Sir Thomas Phillipps, collector of the largest collection of privately owned books in the world, was born at 32 Cannon Street, Manchester, on 2nd July 1792 and he was baptised later that month in Manchester Cathedral. He was the third son of Thomas Phillipps, calico manufacturer and printer of Manchester. Thomas’s mother, Hannah Judd (née Walton), from Yorkshire, played no part in his upbringing.

Although Thomas spent the first few years of his life in Manchester, his paternal grandparents lived near Broadway. His grandfather, William Phillipps, who was born in London in 1712, farmed several hundred acres in the area surrounding Broadway, Childswickham and Buckland. Thomas’s grandmother, Mary (née Cotterell), was born in 1713 in nearby Saintbury. Mary died in 1800 and is buried in Snowshill, Gloucestershire.

The Middle Hill Estate, Broadway

Middle Hill, Broadway

When Thomas’s father retired in 1794 he purchased Middle Hill, Broadway, a large house situated above the village beneath Broadway Tower. The family moved in to the Middle Hill estate in 1796 where Thomas started his collection of books. Thomas spent all of his pocket money on books and by the age of six had already collected over 110 books.

Thomas was educated locally until 1807 (it is likely that he had a private tutor or governess). He went on to Rugby School before studying at University College, Oxford, for four years. It was at Oxford that Thomas continued to collect rather than merely research and catalogue old books and manuscripts. His hobby proved to be expensive in both time and money. Thomas needed a private tutor to help him prepare for examinations and although he was given access to an annual income of £6000 upon the death of his father on 1st November 1818, the Middle Hill estate was left in trust so that it could not be sold to further expand Thomas’s growing collection.

In 1819 Thomas married Henrietta Elizabeth Molyneux, daughter of Major General Thomas Molyneux and they had three daughters, Henrietta (born 1819), Sophia (1821) and Katharine (1829). In 1820 Thomas was elected a fellow of the Royal Society and made a baronet in the following year aided by his father-in-law’s association with the Duke of Beaufort. In 1825 Thomas was elected High Sheriff of Worcestershire, a post his father had held in 1801.
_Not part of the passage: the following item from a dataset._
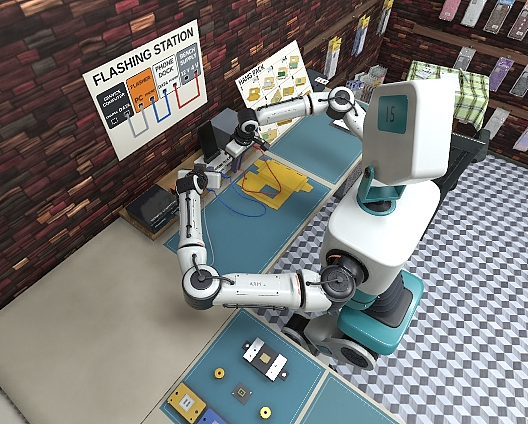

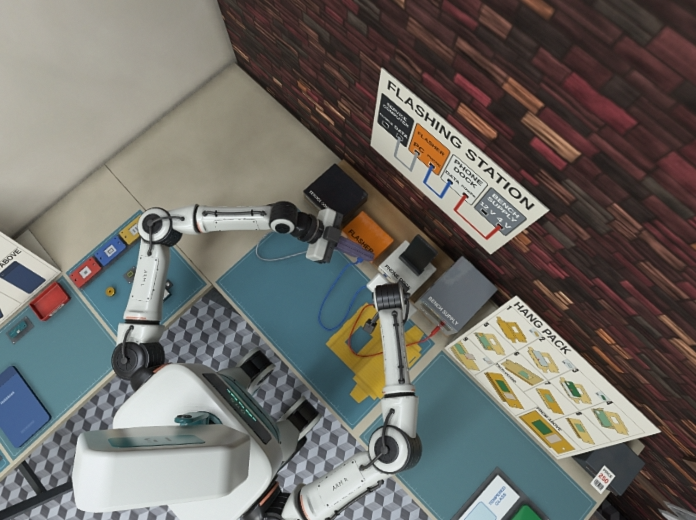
Middle Hill printing press Thomas Phillipps

Thomas Phillipps’s Broadway Tower Printing Press

From 1822, Thomas started to copy, commission and print transcripts of historical documents and he established a private printing press at Broadway Tower. Publications printed on the Broadway Tower press often carry a stencilled crest of a lion with ‘Sir T. P. /Middle Hill’ and the manuscript number added by hand below. Thomas’s obsession with books and manuscripts meant that from this point onwards he was in debt for the rest of his life. To cut costs he was forced to move to Europe (between 1822-1829), yet this enabled him to have access to manuscripts of leading continental scholars, for example, Gerard Meerman, the Dutch typographic historian (1722-1771), and it did little to curb Thomas’s spending habits.

In 1839 Thomas became acquainted with James Orchard Halliwell, a young undergraduate and Shakespearean scholar who had written to him requesting historical information. In exchange for an examination of the Cambridge libraries, Thomas printed a catalogue of scientific manuscripts that had been assembled by Halliwell and invited him to stay at Middle Hill in 1842. There, James Halliwell fell in love with Thomas’s eldest daughter Henrietta and despite initially agreeing a dowry James and Thomas fell out. The young couple were forced to elope and they married in August 1842. Thomas never forgave his daughter. He shunned numerous attempts at reconciliation with the couple and chose to criticise and deny his son-in-law at every opportunity.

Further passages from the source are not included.